Ahmida Bendjoudi I think that the problems with religions – if you take them literally – are wider and deeper. Does a creator have to create each living thing? This would include, for example, each of the billions of bacteria living in your gut right now. And are viruses living? Do they need to be created? And when organisms reproduce, are they allowed to get on with it, or does the creator personally oversee every offspring? And what about plants? Fungi?
Beyond the bewildering number of creations required is an even more fundamental question : why? You can understand why a creator might create swallows or salmon, but why the thousands of varieties of sloth (most of which are now extinct)? Why sloths? Why so many different sloths?
And why create disease organisms? What's the point of a child dying of measles?
Believing in a being who created everything means, I think, living with many, many unanswerable questions, not just about what the creator does but about why things are as they are.
These are the things that thankfully have no place in Buddhism.
Ahmida Bendjoudi The questions are not just unanswered, but unanswerable, even in principle. I think that religions only bring people the comfort of certainty when they do not ask what they are certain of. Once they do, certainty vanishes. It is hard even to understand the questions that are raised by the idea of a creator, and, I believe, impossible to answer these questions.
Those with the deepest faith are those who constantly look terrified by what they believe. This is why, I think, religions have been asset-stripped by commercialism, making them into something vague and comforting called "spirituality". Remove all the important questions from religion and you have a tranquilliser drug that can be easily commercialised.
Ahmida Bendjoudi I think that this is what happens in religious faith. Faith must entail living with uncertainty, with a sense that the unanswered questions are not just bewildering but frightening. Once you go down the route of believing in a creator, then you realise that this creator has a lot of explaining to do, and that the creator does not provide any explanation at all. This silence is what you have to live with.
Verdi's Te Deum ends with a dramatic illustration of this. The last verse is I have trusted in You, Lord; do not betray that trust. The soloist repeats the words I have trusted in You. The orchestra plays a wafting, otherworldly snatch of music. But the soloist repeats the words.
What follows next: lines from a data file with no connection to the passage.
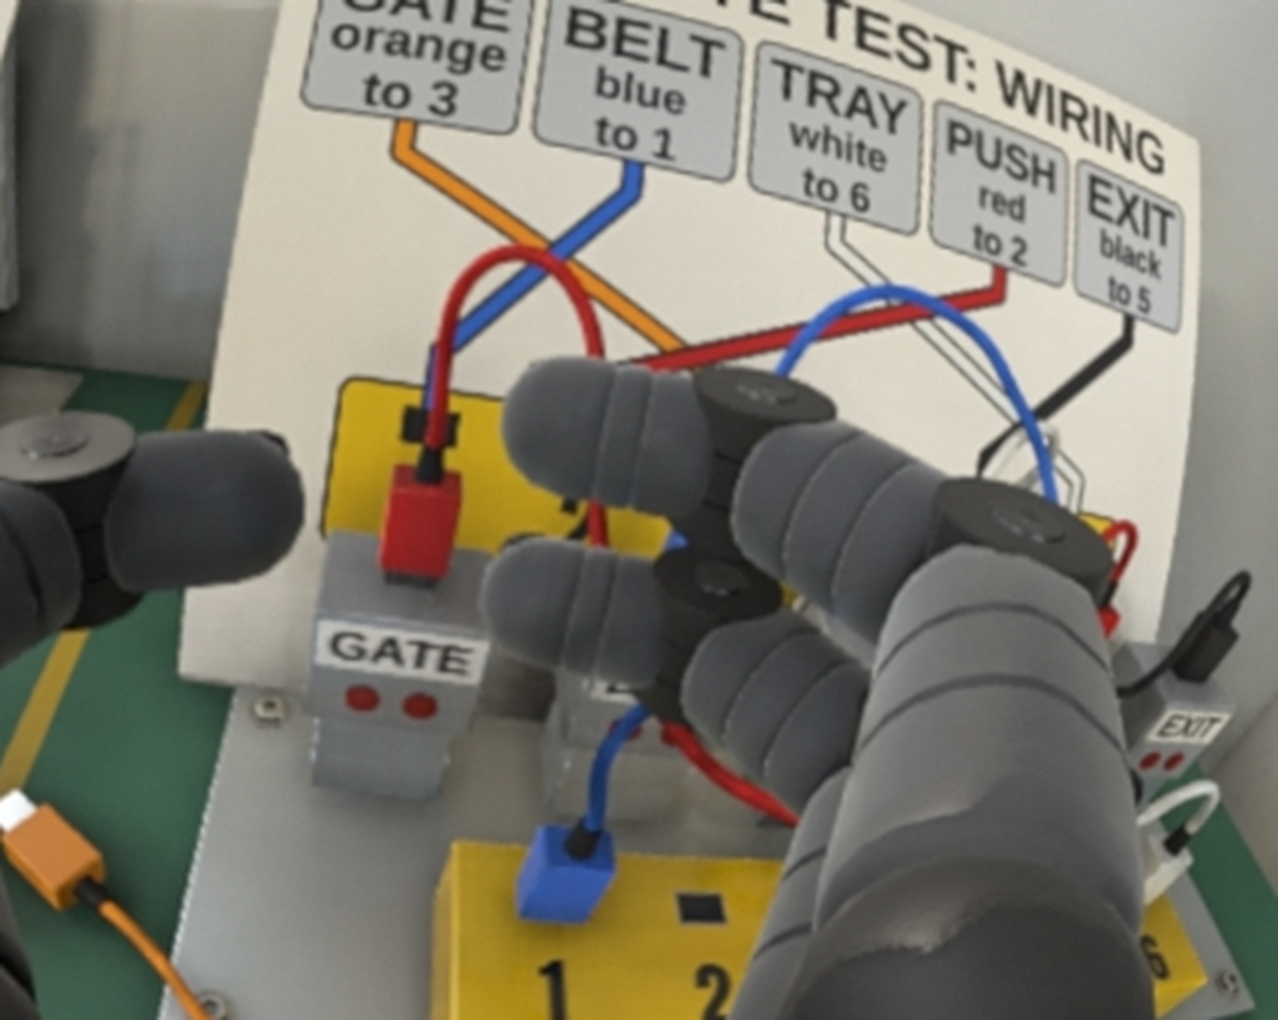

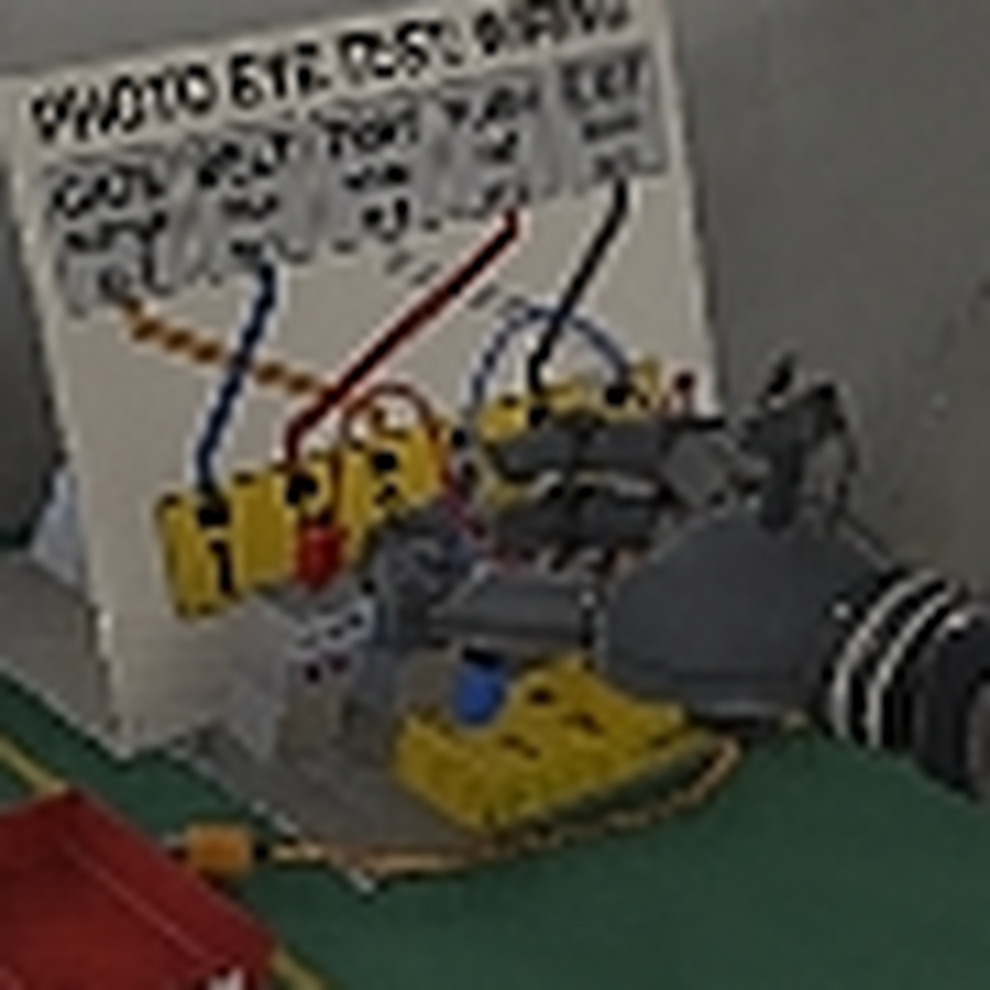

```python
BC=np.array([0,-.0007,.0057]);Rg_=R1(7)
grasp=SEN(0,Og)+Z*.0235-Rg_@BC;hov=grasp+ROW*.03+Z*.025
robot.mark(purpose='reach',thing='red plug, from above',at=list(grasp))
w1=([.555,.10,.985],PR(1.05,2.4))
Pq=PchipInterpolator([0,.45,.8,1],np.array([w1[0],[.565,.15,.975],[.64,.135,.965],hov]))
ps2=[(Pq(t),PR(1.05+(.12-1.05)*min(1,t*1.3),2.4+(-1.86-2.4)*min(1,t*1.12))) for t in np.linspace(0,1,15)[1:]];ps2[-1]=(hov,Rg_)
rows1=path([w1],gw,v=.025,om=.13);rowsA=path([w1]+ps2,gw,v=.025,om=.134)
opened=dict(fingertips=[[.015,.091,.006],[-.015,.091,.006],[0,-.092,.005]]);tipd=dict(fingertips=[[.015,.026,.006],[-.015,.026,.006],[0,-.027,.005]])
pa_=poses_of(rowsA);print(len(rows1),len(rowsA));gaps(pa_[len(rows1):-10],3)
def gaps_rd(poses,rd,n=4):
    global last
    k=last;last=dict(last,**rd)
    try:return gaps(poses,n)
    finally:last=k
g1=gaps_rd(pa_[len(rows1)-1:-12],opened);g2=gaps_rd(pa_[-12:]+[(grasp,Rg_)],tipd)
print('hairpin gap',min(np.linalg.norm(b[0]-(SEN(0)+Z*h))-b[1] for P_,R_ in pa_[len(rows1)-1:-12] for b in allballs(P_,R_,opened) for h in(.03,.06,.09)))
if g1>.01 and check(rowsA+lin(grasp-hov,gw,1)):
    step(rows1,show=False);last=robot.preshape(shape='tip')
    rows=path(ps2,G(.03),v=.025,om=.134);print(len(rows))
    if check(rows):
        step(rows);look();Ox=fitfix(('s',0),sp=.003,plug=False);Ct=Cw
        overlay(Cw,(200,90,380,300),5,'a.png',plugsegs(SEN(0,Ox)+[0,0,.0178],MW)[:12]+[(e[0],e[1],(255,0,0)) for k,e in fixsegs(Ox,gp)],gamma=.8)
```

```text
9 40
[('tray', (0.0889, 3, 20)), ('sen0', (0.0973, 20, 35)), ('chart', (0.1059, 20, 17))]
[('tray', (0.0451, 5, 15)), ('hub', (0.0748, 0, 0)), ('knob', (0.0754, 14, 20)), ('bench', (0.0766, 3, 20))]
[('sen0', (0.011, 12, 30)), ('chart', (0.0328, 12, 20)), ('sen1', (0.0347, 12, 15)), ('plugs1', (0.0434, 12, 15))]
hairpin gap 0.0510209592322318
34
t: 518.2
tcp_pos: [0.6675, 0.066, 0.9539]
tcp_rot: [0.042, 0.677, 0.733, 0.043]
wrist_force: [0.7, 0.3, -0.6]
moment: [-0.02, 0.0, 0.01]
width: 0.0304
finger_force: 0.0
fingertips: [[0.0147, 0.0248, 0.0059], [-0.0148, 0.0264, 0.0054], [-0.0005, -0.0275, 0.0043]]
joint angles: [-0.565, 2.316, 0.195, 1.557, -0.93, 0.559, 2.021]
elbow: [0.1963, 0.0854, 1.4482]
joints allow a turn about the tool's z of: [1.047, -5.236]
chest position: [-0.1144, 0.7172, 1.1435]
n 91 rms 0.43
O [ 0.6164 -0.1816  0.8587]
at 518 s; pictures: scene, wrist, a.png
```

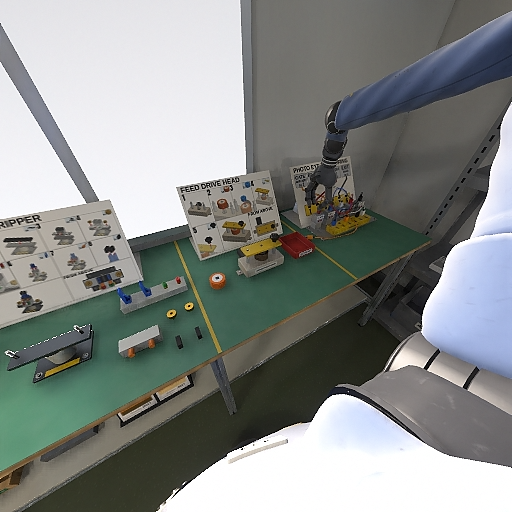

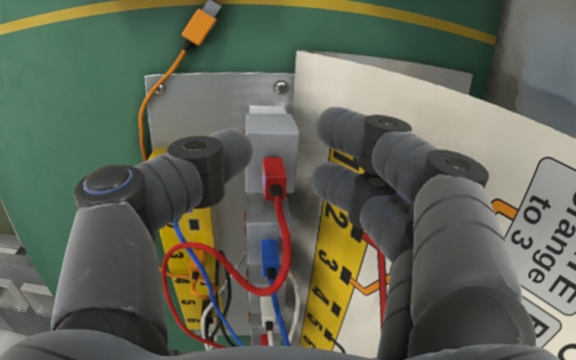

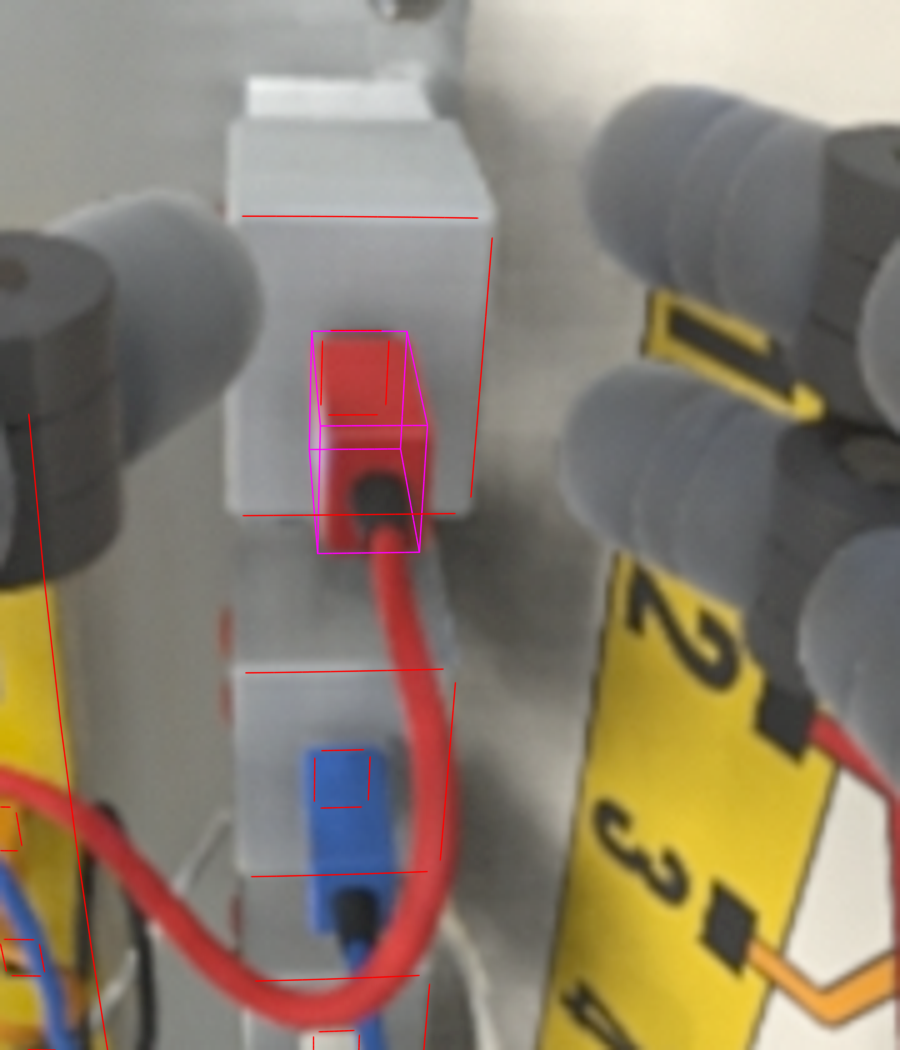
Again the orchestra tries to lead her away, but she insists, and the whole choir and orchestra rise up with the words. But what happens next is terrifying. Their prayer echoes and dies away, and all that is left are the strings, high, high up, and the basses low down. And in between, a huge empty musical space
The prayer goes out into an endless emptiness.
Somehow, for me, that sums things up. Here it is :https://youtu.be/YcNid3Vioj4?t=731
Ronán Michael Conroy , If you encounter direct spiritual contact (such as with Djin, or any other spiritual being), would that affect your view of God?